Does this really sound like an education to you or does it sound more like a Ponzi scheme?

Tom Engelhardt

June 2, 2015

(Shuttershock)

This article originally appeared at TomDispatch.com. To stay on top of important articles like these, sign up to receive the latest updates from TomDispatch.com.

It couldn’t be a sunnier, more beautiful day to exit your lives—or enter them—depending on how you care to look at it. After all, here you are four years later in your graduation togs with your parents looking on, waiting to celebrate. The question is: Celebrate what exactly?

In possibly the last graduation speech of 2015, I know I should begin by praising your grit, your essential character, your determination to get this far. But today, it’s money, not character, that’s on my mind. For so many of you, I suspect, your education has been a classic scam and you’re not even attending a “for profit” college—an institution of higher learning, that is, officially set up to take you for a ride.

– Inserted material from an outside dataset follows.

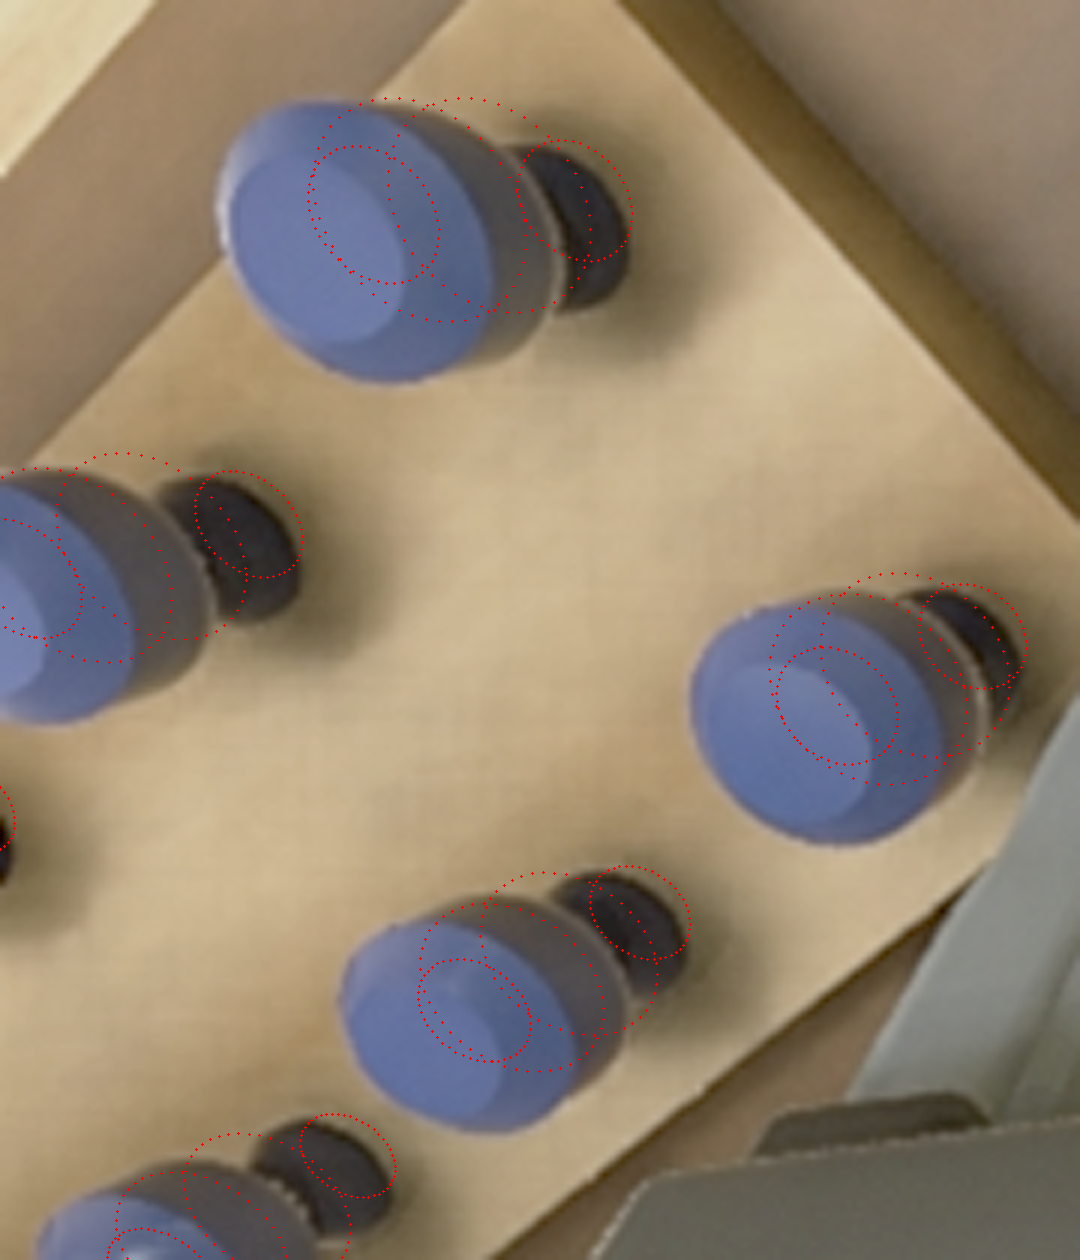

Maybe this is the moment, then, to begin your actual education by looking back and asking yourself what you should really have learned on this campus and what you should expect in the scams—I mean, years—to come. Many of you—those whose parents didn’t have money—undoubtedly entered these stately grounds four years ago in relatively straitened circumstances. In an America in which corporate profits have risen impressively, it’s been springtime for billionaires, but when it comes to ordinary Americans, wages have been relatively stagnant, jobs (the good ones, anyway) generally in flight, and times not exactly of the best. Here was a figure that recently caught my eye, speaking of the world you’re about to step into: in 2014, the average CEO received 373 times the compensation of the average worker. Three and a half decades ago, that number was a significant but not awe-inspiring 42 times.

Still, you probably arrived here eager and not yet in debt. Today, we know that the class that preceded you was the most indebted in the history of higher education, and you’ll surely break that “record.” And no wonder, with college tuitions still rising wildly (up 1,120 percent since 1978). Judging by last year’s numbers, about 70 percent of you had to take out loans simply to make it through here, to educate yourself. That figure was a more modest 45 percent two decades ago. On average, you will have rung up least $33,000 in debt and for some of you the numbers will be much higher. That, by the way, is more than double what it was those same two decades ago.

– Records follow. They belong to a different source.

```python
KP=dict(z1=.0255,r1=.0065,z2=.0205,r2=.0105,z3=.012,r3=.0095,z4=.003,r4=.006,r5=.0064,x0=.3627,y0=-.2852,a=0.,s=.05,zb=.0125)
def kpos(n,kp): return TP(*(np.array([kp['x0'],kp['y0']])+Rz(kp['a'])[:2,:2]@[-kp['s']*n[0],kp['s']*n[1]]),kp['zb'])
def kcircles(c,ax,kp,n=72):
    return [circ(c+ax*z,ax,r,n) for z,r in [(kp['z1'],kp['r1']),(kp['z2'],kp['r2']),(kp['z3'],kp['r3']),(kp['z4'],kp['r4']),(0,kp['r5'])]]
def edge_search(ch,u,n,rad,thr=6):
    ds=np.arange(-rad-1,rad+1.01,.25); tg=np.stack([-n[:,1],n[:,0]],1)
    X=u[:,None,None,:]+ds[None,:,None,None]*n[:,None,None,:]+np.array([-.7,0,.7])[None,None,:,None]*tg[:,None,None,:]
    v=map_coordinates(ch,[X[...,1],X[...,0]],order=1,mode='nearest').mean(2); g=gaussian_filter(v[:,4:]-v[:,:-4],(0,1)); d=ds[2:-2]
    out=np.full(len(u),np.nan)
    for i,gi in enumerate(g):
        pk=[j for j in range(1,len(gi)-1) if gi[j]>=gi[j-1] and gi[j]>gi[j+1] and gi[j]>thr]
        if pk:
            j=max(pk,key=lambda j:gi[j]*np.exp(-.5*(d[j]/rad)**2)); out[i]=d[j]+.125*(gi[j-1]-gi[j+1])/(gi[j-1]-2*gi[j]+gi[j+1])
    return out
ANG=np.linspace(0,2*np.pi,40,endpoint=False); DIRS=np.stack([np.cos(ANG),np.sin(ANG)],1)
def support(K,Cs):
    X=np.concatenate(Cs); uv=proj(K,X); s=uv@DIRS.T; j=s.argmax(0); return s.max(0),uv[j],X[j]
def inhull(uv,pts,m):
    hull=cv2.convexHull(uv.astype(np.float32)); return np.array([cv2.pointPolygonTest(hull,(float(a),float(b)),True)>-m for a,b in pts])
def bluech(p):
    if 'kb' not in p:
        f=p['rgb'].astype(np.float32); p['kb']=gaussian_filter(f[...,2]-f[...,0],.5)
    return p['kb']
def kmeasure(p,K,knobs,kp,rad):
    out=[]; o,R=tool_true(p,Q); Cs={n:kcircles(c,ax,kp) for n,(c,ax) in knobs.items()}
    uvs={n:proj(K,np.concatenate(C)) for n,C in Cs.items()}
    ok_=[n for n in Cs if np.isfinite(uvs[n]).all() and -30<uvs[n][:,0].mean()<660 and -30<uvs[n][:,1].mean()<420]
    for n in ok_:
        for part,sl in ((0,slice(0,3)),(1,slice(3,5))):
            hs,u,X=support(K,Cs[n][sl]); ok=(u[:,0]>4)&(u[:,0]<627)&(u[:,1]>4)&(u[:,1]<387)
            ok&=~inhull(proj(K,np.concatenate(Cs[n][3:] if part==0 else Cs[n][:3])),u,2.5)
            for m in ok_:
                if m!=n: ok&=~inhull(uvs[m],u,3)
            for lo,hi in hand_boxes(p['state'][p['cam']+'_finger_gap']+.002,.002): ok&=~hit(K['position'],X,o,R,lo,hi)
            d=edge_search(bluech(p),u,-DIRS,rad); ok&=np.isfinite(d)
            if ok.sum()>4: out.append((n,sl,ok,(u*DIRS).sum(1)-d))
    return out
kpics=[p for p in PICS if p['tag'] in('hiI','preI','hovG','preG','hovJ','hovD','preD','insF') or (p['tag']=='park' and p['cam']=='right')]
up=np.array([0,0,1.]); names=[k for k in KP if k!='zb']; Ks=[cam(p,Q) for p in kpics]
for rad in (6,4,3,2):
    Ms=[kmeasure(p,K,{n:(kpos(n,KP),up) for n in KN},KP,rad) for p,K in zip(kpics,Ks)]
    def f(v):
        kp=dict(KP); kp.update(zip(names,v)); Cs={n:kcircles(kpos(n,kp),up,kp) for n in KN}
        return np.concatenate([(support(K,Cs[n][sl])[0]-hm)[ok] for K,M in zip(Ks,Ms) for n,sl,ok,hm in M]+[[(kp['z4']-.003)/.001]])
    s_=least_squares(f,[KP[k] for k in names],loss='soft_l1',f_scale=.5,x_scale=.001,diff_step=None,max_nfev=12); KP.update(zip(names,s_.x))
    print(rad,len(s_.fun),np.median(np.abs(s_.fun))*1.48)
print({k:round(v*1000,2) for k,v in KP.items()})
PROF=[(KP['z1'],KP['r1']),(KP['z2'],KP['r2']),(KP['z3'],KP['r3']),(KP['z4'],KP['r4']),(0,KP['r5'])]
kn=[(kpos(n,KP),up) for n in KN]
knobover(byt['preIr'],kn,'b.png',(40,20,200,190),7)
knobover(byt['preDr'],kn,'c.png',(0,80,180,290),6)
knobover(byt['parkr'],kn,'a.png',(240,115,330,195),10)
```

We have some sense of how this kind of debt plays out in the years to come and the news isn’t good. Those of you with major school debts will be weighed down in all sorts of ways. You’ll find yourselves using your credit cards more than graduates without such debt. You’ll be less likely to buy a home in the future. A few decades from now, you’ll have accumulated significantly less wealth than your unindebted peers. In other words, a striking percentage of you will leave this campus in the kind of financial hole that—given the job market of 2015—you may have a problem making your way out of.

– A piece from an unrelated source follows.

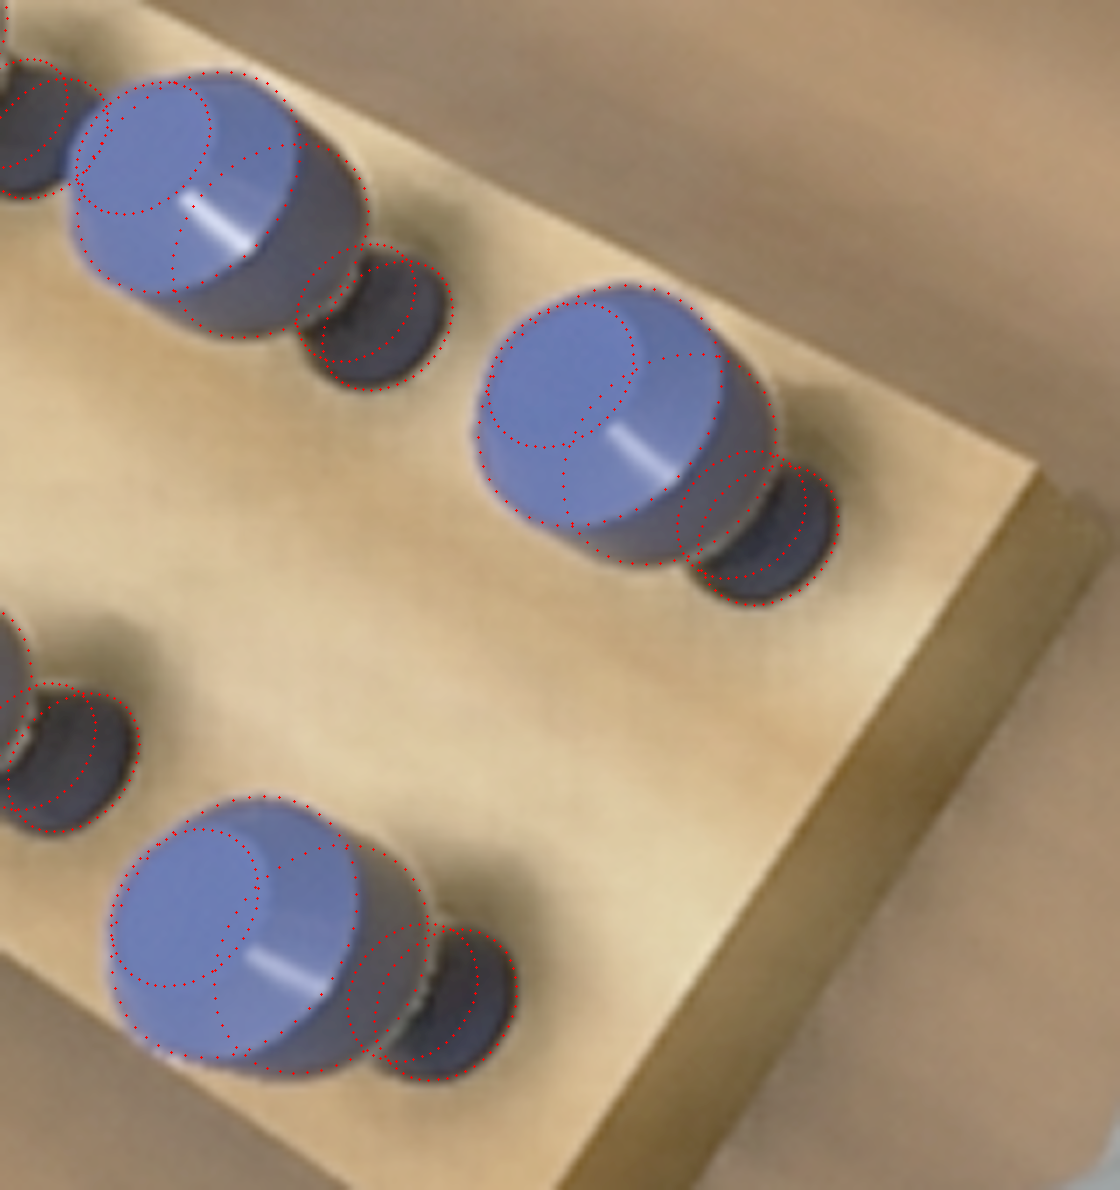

For those who took a foreign language in your college years, in translation you’ve paid stunning sums you didn’t have to leave yourself, like any foreclosed property, underwater. Worse yet, for those of you who dream of being future doctors, lawyers, financial wizards, architects, or English professors (if there are any of those anymore), that’s only the beginning. You’ll still have to pay exorbitantly for years of graduate school or professional training, which means ever more debt to come.

Does this really sound like an education to you or does it sound more like a Ponzi scheme, like you’ve been scammed?

Do I understand how all this works? No. I’m no expert on the subject. What anyone should be able to see, however, is that the promise of higher education has, in this century, sunk low indeed and that what your generation has been learning how to endure while still in school is a form of peonage. I’d binge drink, too, under the circumstances!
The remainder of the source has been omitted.